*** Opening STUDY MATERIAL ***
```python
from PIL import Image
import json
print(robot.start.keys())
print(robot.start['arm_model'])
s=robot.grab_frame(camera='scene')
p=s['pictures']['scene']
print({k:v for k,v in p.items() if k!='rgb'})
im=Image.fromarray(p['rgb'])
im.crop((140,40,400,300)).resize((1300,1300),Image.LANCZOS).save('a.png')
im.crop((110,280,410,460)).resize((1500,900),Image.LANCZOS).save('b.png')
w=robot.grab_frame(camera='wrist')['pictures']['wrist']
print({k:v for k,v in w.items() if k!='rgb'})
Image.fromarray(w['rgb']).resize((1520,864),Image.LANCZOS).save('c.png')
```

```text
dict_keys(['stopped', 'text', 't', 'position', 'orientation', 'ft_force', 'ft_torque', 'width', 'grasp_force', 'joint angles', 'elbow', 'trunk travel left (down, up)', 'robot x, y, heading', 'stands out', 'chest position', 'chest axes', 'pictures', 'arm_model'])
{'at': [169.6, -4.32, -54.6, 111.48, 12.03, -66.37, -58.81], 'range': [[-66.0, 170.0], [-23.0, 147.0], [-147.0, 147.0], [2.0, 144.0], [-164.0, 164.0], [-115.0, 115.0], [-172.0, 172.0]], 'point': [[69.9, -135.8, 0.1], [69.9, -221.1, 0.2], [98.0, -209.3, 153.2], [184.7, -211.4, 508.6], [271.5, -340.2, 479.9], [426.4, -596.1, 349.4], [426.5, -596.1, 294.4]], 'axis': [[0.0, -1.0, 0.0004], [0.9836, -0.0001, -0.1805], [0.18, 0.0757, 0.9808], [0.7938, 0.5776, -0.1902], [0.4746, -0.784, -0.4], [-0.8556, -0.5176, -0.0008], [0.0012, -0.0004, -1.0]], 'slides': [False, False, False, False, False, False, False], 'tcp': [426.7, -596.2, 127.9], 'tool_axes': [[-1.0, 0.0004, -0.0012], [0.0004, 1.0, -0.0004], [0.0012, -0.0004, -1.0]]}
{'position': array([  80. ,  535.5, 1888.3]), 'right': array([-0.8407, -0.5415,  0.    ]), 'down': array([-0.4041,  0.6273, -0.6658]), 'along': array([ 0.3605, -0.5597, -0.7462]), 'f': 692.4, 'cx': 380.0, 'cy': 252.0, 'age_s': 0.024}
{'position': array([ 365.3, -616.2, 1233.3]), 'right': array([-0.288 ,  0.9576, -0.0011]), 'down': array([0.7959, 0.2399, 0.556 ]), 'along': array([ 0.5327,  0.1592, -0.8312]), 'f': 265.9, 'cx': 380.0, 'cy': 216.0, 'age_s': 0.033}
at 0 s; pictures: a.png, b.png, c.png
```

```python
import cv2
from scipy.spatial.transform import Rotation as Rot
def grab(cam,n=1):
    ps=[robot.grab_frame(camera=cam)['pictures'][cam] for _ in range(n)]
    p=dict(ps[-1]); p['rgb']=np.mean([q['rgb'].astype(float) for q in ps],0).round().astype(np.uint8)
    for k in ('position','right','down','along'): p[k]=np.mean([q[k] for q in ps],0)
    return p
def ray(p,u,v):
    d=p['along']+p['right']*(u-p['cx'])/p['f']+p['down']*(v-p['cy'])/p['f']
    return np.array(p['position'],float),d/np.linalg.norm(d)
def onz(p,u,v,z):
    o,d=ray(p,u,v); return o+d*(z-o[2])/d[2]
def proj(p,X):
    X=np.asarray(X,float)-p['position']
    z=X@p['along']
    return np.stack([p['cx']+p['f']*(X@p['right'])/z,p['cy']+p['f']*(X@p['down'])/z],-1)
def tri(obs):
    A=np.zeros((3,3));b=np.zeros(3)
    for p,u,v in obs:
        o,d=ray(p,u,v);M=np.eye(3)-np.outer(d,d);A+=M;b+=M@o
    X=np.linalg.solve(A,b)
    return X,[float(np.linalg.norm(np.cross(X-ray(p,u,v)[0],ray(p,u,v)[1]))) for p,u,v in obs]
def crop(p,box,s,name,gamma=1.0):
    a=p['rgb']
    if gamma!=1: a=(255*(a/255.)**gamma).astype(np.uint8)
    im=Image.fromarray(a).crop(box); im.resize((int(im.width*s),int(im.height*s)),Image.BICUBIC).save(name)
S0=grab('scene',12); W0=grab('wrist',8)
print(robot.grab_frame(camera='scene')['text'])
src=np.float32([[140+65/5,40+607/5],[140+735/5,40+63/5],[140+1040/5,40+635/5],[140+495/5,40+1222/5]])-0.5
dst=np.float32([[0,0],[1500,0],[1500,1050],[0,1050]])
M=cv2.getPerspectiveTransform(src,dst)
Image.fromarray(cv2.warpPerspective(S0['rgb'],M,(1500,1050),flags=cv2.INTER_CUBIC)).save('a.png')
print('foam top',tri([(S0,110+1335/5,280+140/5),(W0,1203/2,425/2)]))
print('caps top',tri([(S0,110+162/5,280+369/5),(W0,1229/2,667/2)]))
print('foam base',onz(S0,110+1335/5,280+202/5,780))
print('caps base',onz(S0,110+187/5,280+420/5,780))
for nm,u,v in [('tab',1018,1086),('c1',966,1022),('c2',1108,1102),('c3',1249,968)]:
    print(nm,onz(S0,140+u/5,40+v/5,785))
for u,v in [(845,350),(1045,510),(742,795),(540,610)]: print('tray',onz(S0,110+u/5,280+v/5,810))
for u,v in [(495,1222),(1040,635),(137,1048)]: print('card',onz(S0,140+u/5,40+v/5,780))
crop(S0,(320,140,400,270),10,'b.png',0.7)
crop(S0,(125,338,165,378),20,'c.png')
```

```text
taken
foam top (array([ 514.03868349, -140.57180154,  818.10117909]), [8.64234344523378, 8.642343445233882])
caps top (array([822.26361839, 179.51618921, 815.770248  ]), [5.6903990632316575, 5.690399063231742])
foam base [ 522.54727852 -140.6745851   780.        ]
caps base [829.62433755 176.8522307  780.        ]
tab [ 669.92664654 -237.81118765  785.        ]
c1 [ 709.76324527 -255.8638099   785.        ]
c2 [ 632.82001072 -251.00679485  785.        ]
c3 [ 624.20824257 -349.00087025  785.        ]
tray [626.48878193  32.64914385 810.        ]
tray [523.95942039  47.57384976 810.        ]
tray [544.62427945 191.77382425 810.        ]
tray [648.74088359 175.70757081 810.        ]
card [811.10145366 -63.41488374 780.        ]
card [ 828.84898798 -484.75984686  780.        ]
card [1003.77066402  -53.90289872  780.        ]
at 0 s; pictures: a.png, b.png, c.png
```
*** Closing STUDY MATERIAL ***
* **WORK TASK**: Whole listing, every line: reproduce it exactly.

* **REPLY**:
```python
from PIL import Image
import json
print(robot.start.keys())
print(robot.start['arm_model'])
s=robot.grab_frame(camera='scene')
p=s['pictures']['scene']
print({k:v for k,v in p.items() if k!='rgb'})
im=Image.fromarray(p['rgb'])
im.crop((140,40,400,300)).resize((1300,1300),Image.LANCZOS).save('a.png')
im.crop((110,280,410,460)).resize((1500,900),Image.LANCZOS).save('b.png')
w=robot.grab_frame(camera='wrist')['pictures']['wrist']
print({k:v for k,v in w.items() if k!='rgb'})
Image.fromarray(w['rgb']).resize((1520,864),Image.LANCZOS).save('c.png')
```

```text
dict_keys(['stopped', 'text', 't', 'position', 'orientation', 'ft_force', 'ft_torque', 'width', 'grasp_force', 'joint angles', 'elbow', 'trunk travel left (down, up)', 'robot x, y, heading', 'stands out', 'chest position', 'chest axes', 'pictures', 'arm_model'])
{'at': [169.6, -4.32, -54.6, 111.48, 12.03, -66.37, -58.81], 'range': [[-66.0, 170.0], [-23.0, 147.0], [-147.0, 147.0], [2.0, 144.0], [-164.0, 164.0], [-115.0, 115.0], [-172.0, 172.0]], 'point': [[69.9, -135.8, 0.1], [69.9, -221.1, 0.2], [98.0, -209.3, 153.2], [184.7, -211.4, 508.6], [271.5, -340.2, 479.9], [426.4, -596.1, 349.4], [426.5, -596.1, 294.4]], 'axis': [[0.0, -1.0, 0.0004], [0.9836, -0.0001, -0.1805], [0.18, 0.0757, 0.9808], [0.7938, 0.5776, -0.1902], [0.4746, -0.784, -0.4], [-0.8556, -0.5176, -0.0008], [0.0012, -0.0004, -1.0]], 'slides': [False, False, False, False, False, False, False], 'tcp': [426.7, -596.2, 127.9], 'tool_axes': [[-1.0, 0.0004, -0.0012], [0.0004, 1.0, -0.0004], [0.0012, -0.0004, -1.0]]}
{'position': array([  80. ,  535.5, 1888.3]), 'right': array([-0.8407, -0.5415,  0.    ]), 'down': array([-0.4041,  0.6273, -0.6658]), 'along': array([ 0.3605, -0.5597, -0.7462]), 'f': 692.4, 'cx': 380.0, 'cy': 252.0, 'age_s': 0.024}
{'position': array([ 365.3, -616.2, 1233.3]), 'right': array([-0.288 ,  0.9576, -0.0011]), 'down': array([0.7959, 0.2399, 0.556 ]), 'along': array([ 0.5327,  0.1592, -0.8312]), 'f': 265.9, 'cx': 380.0, 'cy': 216.0, 'age_s': 0.033}
at 0 s; pictures: a.png, b.png, c.png
```

```python
import cv2
from scipy.spatial.transform import Rotation as Rot
def grab(cam,n=1):
    ps=[robot.grab_frame(camera=cam)['pictures'][cam] for _ in range(n)]
    p=dict(ps[-1]); p['rgb']=np.mean([q['rgb'].astype(float) for q in ps],0).round().astype(np.uint8)
    for k in ('position','right','down','along'): p[k]=np.mean([q[k] for q in ps],0)
    return p
def ray(p,u,v):
    d=p['along']+p['right']*(u-p['cx'])/p['f']+p['down']*(v-p['cy'])/p['f']
    return np.array(p['position'],float),d/np.linalg.norm(d)
def onz(p,u,v,z):
    o,d=ray(p,u,v); return o+d*(z-o[2])/d[2]
def proj(p,X):
    X=np.asarray(X,float)-p['position']
    z=X@p['along']
    return np.stack([p['cx']+p['f']*(X@p['right'])/z,p['cy']+p['f']*(X@p['down'])/z],-1)
def tri(obs):
    A=np.zeros((3,3));b=np.zeros(3)
    for p,u,v in obs:
        o,d=ray(p,u,v);M=np.eye(3)-np.outer(d,d);A+=M;b+=M@o
    X=np.linalg.solve(A,b)
    return X,[float(np.linalg.norm(np.cross(X-ray(p,u,v)[0],ray(p,u,v)[1]))) for p,u,v in obs]
def crop(p,box,s,name,gamma=1.0):
    a=p['rgb']
    if gamma!=1: a=(255*(a/255.)**gamma).astype(np.uint8)
    im=Image.fromarray(a).crop(box); im.resize((int(im.width*s),int(im.height*s)),Image.BICUBIC).save(name)
S0=grab('scene',12); W0=grab('wrist',8)
print(robot.grab_frame(camera='scene')['text'])
src=np.float32([[140+65/5,40+607/5],[140+735/5,40+63/5],[140+1040/5,40+635/5],[140+495/5,40+1222/5]])-0.5
dst=np.float32([[0,0],[1500,0],[1500,1050],[0,1050]])
M=cv2.getPerspectiveTransform(src,dst)
Image.fromarray(cv2.warpPerspective(S0['rgb'],M,(1500,1050),flags=cv2.INTER_CUBIC)).save('a.png')
print('foam top',tri([(S0,110+1335/5,280+140/5),(W0,1203/2,425/2)]))
print('caps top',tri([(S0,110+162/5,280+369/5),(W0,1229/2,667/2)]))
print('foam base',onz(S0,110+1335/5,280+202/5,780))
print('caps base',onz(S0,110+187/5,280+420/5,780))
for nm,u,v in [('tab',1018,1086),('c1',966,1022),('c2',1108,1102),('c3',1249,968)]:
    print(nm,onz(S0,140+u/5,40+v/5,785))
for u,v in [(845,350),(1045,510),(742,795),(540,610)]: print('tray',onz(S0,110+u/5,280+v/5,810))
for u,v in [(495,1222),(1040,635),(137,1048)]: print('card',onz(S0,140+u/5,40+v/5,780))
crop(S0,(320,140,400,270),10,'b.png',0.7)
crop(S0,(125,338,165,378),20,'c.png')
```

```text
taken
foam top (array([ 514.03868349, -140.57180154,  818.10117909]), [8.64234344523378, 8.642343445233882])
caps top (array([822.26361839, 179.51618921, 815.770248  ]), [5.6903990632316575, 5.690399063231742])
foam base [ 522.54727852 -140.6745851   780.        ]
caps base [829.62433755 176.8522307  780.        ]
tab [ 669.92664654 -237.81118765  785.        ]
c1 [ 709.76324527 -255.8638099   785.        ]
c2 [ 632.82001072 -251.00679485  785.        ]
c3 [ 624.20824257 -349.00087025  785.        ]
tray [626.48878193  32.64914385 810.        ]
tray [523.95942039  47.57384976 810.        ]
tray [544.62427945 191.77382425 810.        ]
tray [648.74088359 175.70757081 810.        ]
card [811.10145366 -63.41488374 780.        ]
card [ 828.84898798 -484.75984686  780.        ]
card [1003.77066402  -53.90289872  780.        ]
at 0 s; pictures: a.png, b.png, c.png
```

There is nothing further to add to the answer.